Over the past 4.5 years, I have come to know Mr. Almrei well. He has been consistently kind and respectful to me and my wife, lesbian Jews (another indication that he is not a fanatical terrorist), and we have learned the difference between being a devout Muslim (which he is) and being a “terrorist” (which he isn’t). Documents unearthed during the Arar Inquiry, reveal that CSIS has no criminal case against Mr. Almrei.
Mr. Almrei has spent most of his 6.5 years in jail in solitary confinement, including over a year at Kingston Immigration Holding Centre (because the other detainees have been put on house arrest). Solitary confinement over 30 days is considered a form of torture. For his first two winters, Mr. Almrei was subjected to cold so severe that two other inmates were hospitalized with hypothermia (one of whom died). Like the other security certificate detainees, he faces the constant threat that Canada will deport him to almost certain torture, worse than that experienced by Mr. Arar. This is a form of mental torture.

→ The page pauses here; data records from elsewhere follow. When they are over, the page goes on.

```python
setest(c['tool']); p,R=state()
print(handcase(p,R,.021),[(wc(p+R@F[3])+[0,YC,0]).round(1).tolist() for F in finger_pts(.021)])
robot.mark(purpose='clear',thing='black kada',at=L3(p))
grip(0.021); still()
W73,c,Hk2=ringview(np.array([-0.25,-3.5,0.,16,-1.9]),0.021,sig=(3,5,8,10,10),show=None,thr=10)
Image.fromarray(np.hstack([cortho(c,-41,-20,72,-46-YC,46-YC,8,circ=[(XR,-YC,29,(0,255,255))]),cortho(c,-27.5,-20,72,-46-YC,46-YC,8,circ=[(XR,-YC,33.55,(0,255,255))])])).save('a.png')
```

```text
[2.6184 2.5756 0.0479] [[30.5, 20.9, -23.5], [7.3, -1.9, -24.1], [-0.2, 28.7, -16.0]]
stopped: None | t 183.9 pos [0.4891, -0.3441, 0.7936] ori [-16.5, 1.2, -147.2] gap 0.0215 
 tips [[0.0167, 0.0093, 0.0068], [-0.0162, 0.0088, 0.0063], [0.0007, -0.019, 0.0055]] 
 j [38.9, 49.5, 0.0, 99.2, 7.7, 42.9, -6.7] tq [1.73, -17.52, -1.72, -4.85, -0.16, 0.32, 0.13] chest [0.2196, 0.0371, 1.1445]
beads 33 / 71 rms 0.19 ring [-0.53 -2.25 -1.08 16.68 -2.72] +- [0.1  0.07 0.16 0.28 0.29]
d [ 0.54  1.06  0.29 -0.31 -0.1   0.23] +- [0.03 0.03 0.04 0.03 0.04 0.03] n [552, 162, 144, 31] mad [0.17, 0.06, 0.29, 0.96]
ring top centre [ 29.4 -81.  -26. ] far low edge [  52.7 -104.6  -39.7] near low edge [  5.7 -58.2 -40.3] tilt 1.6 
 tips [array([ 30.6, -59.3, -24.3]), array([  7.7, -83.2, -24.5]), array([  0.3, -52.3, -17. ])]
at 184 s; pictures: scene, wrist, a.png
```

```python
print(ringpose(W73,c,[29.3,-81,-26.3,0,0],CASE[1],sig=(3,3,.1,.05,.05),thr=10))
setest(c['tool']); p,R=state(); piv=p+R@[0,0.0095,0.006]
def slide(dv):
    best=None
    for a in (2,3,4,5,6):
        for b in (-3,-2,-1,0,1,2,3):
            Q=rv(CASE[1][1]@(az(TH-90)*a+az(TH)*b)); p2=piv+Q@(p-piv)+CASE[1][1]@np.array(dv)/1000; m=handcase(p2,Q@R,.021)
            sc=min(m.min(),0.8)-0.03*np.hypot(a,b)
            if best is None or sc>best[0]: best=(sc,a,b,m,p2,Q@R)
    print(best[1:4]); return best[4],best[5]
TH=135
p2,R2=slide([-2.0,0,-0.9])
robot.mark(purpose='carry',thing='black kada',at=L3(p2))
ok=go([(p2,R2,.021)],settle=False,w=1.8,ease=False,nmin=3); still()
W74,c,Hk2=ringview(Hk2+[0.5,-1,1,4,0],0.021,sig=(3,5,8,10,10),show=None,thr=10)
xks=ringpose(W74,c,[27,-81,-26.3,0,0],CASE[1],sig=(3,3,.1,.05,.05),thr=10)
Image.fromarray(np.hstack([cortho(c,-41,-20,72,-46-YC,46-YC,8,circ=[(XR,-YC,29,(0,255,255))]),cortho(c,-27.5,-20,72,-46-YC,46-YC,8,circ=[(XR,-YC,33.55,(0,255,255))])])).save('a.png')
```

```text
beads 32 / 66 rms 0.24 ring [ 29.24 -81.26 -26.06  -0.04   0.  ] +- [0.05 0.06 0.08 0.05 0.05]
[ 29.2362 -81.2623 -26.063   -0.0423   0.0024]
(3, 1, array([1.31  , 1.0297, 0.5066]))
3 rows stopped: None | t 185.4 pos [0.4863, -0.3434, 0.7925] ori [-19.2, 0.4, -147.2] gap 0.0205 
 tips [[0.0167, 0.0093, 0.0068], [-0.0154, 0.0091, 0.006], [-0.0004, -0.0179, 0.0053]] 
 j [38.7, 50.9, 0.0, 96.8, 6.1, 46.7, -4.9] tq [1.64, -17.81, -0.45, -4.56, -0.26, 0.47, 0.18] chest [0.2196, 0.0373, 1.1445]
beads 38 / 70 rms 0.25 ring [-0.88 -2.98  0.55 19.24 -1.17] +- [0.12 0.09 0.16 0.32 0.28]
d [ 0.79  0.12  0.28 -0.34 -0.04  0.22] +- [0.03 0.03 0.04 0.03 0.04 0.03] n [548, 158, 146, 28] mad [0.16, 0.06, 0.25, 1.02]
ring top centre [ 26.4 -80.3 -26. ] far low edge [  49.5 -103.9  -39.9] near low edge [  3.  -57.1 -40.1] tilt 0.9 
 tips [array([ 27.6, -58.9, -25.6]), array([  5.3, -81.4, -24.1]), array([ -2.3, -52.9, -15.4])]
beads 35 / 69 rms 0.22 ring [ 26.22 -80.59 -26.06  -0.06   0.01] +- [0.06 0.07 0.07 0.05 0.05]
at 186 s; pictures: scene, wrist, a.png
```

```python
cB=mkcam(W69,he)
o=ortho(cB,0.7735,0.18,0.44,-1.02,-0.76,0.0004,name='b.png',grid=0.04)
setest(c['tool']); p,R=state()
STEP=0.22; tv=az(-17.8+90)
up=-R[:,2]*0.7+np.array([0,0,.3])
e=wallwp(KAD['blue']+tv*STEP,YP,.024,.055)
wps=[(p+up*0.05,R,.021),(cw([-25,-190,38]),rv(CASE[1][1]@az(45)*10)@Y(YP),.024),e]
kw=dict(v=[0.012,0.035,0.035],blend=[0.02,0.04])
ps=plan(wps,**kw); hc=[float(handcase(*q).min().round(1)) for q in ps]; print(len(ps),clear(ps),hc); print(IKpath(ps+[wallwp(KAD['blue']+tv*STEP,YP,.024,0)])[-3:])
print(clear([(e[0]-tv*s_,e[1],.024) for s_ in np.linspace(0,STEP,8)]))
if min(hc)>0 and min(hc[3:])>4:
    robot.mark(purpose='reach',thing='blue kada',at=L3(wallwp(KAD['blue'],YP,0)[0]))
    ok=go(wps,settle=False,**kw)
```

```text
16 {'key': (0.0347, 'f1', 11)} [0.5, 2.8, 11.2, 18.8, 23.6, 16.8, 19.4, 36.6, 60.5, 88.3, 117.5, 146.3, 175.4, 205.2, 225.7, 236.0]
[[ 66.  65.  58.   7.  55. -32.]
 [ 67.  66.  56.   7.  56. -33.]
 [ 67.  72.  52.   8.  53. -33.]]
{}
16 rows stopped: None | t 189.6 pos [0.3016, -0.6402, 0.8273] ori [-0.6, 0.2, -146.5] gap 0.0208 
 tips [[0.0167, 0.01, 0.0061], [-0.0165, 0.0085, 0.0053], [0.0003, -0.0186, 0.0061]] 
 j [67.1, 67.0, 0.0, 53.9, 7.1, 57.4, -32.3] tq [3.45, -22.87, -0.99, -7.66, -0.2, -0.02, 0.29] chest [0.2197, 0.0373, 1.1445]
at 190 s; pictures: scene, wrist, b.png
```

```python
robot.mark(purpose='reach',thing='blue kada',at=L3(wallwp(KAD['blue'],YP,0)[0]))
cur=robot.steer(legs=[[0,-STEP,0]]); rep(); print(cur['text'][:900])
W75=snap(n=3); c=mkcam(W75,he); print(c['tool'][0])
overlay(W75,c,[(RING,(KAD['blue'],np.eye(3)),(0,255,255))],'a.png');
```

Inherently, this illustrates, the security certificate process involves not just injustice, but torture.
I have sat through many of the kangaroo court proceedings to which Mr. Almrei has been subjected, watching CSIS representatives refuse cross-examination about even the most trivial aspects of their case on the grounds of national security. His lawyers have effectively disproved all of the public allegations against him. But the judge ruled that because of what she assumed (inaccurately) to be his religious beliefs, he remains a threat to Canada. This, I believe, is a form of religious discrimination.
The special advocate would not improve Mr. Almrei’s chances to receive a fair hearing, because he has no idea what wild allegations CSIS has made about him, from whom they gathered the supposed evidence, and under what circumstances. Therefore, neither Mr. Almrei nor his lawyers can effectively advise the special advocate on what questions to ask potential witnesses. And once the special advocate has seen the secret evidence, he/she can no longer consult with Mr. Almrei or his lawyers.
Conclusion: Last February, the Supreme Court upheld the right of all people in Canada to a fair trial, regardless of whether or not they are Canadian citizens. We believe that the Court’s suggestion of using a special advocate was poorly researched, and that in light of the difficulties experienced by British courts trying to use the special advocate model, it is likely that the Canadian Supreme Court might well reject C-3 even if it passes. We believe that the best way to assure compliance with the ruling to eliminate two-tiered justice is to allow the security certificate law to expire on February 24, 2008. Then the detainees can either be released or the government can finally be forced to lay criminal charges and to grant these men a trial with due process rights equivalent to those available to Canadian citizens.